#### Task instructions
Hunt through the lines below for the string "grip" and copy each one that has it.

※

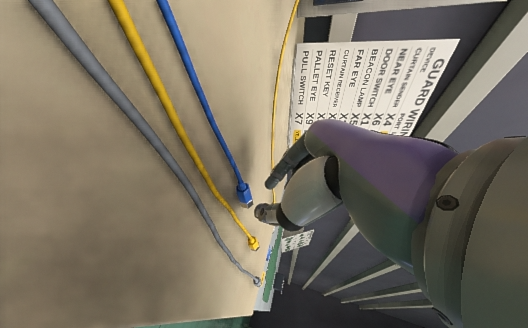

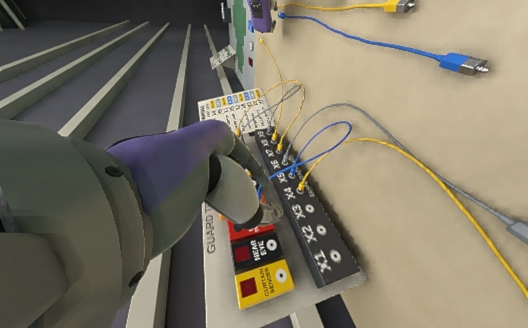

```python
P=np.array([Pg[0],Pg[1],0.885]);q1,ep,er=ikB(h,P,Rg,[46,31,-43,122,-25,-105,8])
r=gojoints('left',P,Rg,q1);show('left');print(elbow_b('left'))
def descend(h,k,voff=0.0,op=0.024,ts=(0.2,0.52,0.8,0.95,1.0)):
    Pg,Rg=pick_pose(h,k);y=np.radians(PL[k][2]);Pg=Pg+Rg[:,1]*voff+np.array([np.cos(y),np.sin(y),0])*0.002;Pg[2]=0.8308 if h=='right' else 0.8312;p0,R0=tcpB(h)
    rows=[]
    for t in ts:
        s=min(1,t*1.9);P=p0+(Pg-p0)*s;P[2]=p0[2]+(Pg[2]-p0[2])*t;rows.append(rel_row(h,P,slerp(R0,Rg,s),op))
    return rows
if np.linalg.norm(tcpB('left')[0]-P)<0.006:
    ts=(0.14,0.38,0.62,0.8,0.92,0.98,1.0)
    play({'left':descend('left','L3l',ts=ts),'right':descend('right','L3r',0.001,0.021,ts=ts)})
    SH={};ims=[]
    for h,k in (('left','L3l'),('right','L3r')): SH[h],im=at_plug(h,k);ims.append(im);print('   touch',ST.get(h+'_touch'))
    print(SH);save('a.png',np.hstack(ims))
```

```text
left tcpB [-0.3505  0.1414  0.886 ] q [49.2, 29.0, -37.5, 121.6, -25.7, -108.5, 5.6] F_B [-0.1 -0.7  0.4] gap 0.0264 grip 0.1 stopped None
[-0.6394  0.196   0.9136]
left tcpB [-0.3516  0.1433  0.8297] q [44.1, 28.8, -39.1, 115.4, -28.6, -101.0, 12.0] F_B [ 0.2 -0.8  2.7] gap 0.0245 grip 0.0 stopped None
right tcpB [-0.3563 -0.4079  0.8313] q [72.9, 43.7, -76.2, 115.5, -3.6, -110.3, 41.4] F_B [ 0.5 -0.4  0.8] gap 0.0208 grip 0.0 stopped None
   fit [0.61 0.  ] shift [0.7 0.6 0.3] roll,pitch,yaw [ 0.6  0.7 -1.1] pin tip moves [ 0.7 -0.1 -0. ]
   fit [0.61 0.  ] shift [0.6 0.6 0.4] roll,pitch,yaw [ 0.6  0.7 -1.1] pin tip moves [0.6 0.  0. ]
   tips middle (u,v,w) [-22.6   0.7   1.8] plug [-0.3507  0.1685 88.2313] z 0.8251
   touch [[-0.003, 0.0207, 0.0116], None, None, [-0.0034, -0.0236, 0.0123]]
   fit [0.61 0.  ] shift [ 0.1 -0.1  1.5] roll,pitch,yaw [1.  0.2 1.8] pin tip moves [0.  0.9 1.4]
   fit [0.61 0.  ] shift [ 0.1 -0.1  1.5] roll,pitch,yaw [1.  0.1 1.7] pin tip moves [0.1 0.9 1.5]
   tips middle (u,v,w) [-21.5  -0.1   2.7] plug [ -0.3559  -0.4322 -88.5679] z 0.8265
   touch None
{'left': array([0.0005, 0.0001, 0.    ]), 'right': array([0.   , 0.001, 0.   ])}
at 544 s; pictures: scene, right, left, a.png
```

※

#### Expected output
left tcpB [-0.3505  0.1414  0.886 ] q [49.2, 29.0, -37.5, 121.6, -25.7, -108.5, 5.6] F_B [-0.1 -0.7  0.4] gap 0.0264 grip 0.1 stopped None
left tcpB [-0.3516  0.1433  0.8297] q [44.1, 28.8, -39.1, 115.4, -28.6, -101.0, 12.0] F_B [ 0.2 -0.8  2.7] gap 0.0245 grip 0.0 stopped None
right tcpB [-0.3563 -0.4079  0.8313] q [72.9, 43.7, -76.2, 115.5, -3.6, -110.3, 41.4] F_B [ 0.5 -0.4  0.8] gap 0.0208 grip 0.0 stopped None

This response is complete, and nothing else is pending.